19 芝加哥會議:兩岸中國學者(1 / 2)

第一次正式會晤

1982年4月初,亞洲協會在芝加哥舉行規模盛大的年會,並邀請海峽兩岸學者參加專門討論辛亥革命的分組會。這是兩岸中國學者第一次正式會晤,因此引起國內外廣泛的關注。

雙方都派出較強學者陣容出席會議。我們由胡繩領隊,趙複三、李澤厚、李宗一和我同行,翻譯是陳德仁(女)。基本上由中國社科院人員組成,院外人士是胡繩與我。台灣方麵由曾任國民黨中央副秘書長的秦孝儀任團長,成員為李雲漢、張玉法、張忠棟、林明德,翻譯則由其北美關係協調會就地派出。

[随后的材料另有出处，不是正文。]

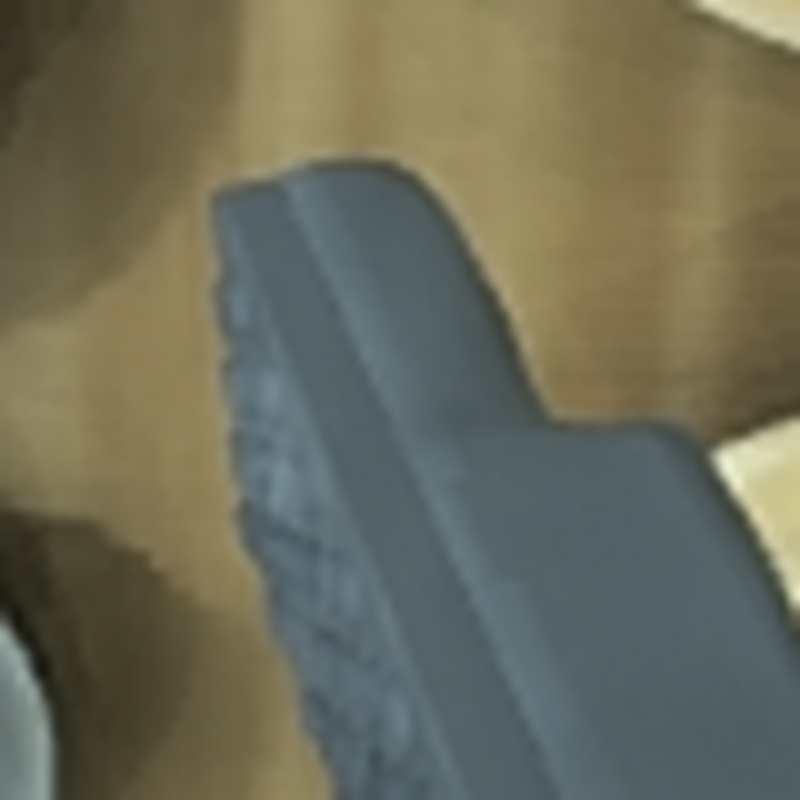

實際上,我們與台灣學者在舊金山機場候機時已經相互看見了,因為雖然分別從北京和台北出發,但都是在舊金山轉機,而且是搭同一班機前往芝加哥。不過由於隔絕已久,且以座位相距甚遠,也沒有交談機會,但主要還是因為雙方都有些矜持,誰也不願首先伸出友誼之手,或說第一句“你好”。倒是作為東道主的亞洲協會中國委員會非常周到,他們特地於會前在唐人街中國餐館第一樓宴請兩岸代表,為我們提供比較輕鬆的結識與交談的機會。為表示平等相待,宴設兩席,每席各有主賓,一為胡繩,一為秦孝儀。我不知東道主事先如何考慮,胡繩作為主賓那一桌囊括了幾乎全部兩岸中國學者;而秦孝儀作為主賓這一桌,卻隻有我作為大陸學者奉陪,其餘全是美國人或其他西方人。我又恰好被安排坐在秦孝儀旁邊,即使出於禮儀也非交談不可。看見胡繩那桌兩岸學者談笑風生,內心羨慕不已,頗想與秦交談幾句。但我有個怪脾氣――小民怕官,不大願意獨自接觸高層官員,能避開就避開,雖共產黨高幹亦不例外。隻有與胡繩相處(我們還曾合用過一間臥房)感到非常輕鬆,因為他毫無官氣,平易近人,虛懷若穀,在對外學術交流方麵,對我完全信任。但秦孝儀不然,大約是在“先總統蔣公”身邊工作太久,耳濡目染,熏陶甚深,他的言談舉止使我立即聯想起建國前那些國民黨高官。因此我沒有主動攀談,而是與外國同行寒暄說笑。秦孝儀不會說英語,與同席外國人又素不相識,可能有點感到冷落,便乘我夾菜時詢問籍貫、學曆等等。聽到我說原籍浙江,他故作高興狀,連說貴地出人才,出人才,例如陳氏叔侄、朱家驊、戴季陶等等。我也向他請教,他說是湖南人,我也作為回應恭維湖南是風水寶地,出了毛澤東、劉少奇、彭德懷等等。他知道我是有意開玩笑,便把話題岔開了。我問他想不想回長沙重新品嚐火宮殿的臭豆腐,他略有沉吟便笑著說:“現在恐怕時機還不成熟吧!”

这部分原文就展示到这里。